= Roger Russell =

Psychologist from the United States and United Kingdom (1914–1998)

Roger Wolcott Russell, (1914–1998) was an American biological psychologist who worked in Australia, the UK and the USA. He served as Vice-Chancellor of Flinders University (becoming the second overall in its history) in South Australia from 1972-1979.

== Background and education ==
Russell was born in Worcester, Massachusetts in 1914. He obtained a BSc followed by an MSc at Clark University where he worked with Walter Samuel Hunter.

He then proceeded to the University of Virginia where he earned his PhD in 1939.

== Teaching and military service ==
He taught briefly at the University of Nebraska and Michigan State College but when the United States entered the war he joined the United States Air Force where he held a number of teaching and research positions.
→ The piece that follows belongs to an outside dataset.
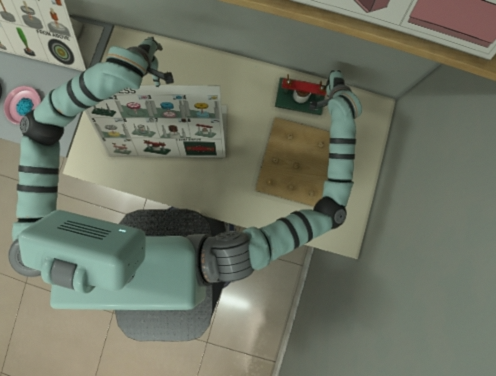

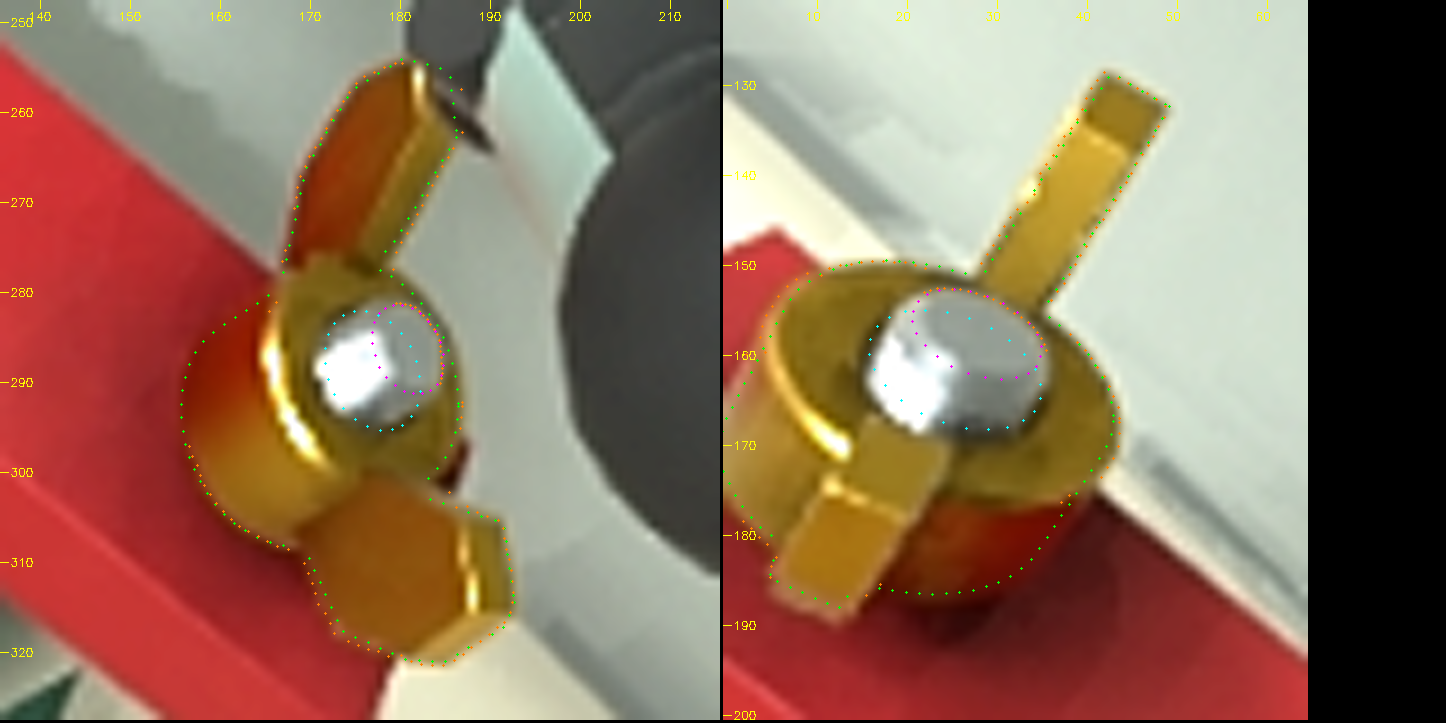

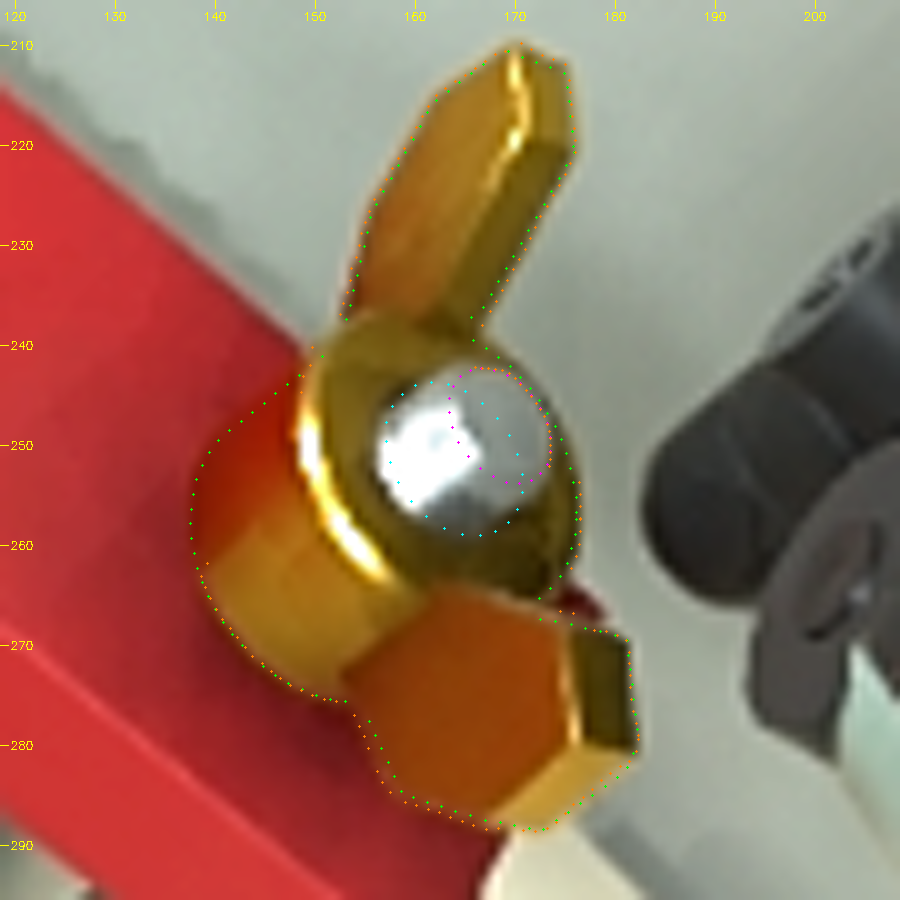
After the war, he returned to the US and held a post at the University of Pittsburgh. He then was awarded a Fulbright Program scholarship to the Institute of Psychiatry in London and was named Professor and Head of the Department of Psychology at University College London where he stayed for seven years (1950-1957) before returning to the USA.

== Later career ==
In London he became active in the International Union of Psychological Science (IUPsyS). When he returned to the US he was first elected to the executive committee of the IUPsyS (1957-1960) and became its secretary-general in 1960, a position he held until 1966. He was the treasurer of IUPsyS from 1966 to 1969, and then president from 1969 to 1972. He remained on the executive committee following his presidency until 1980.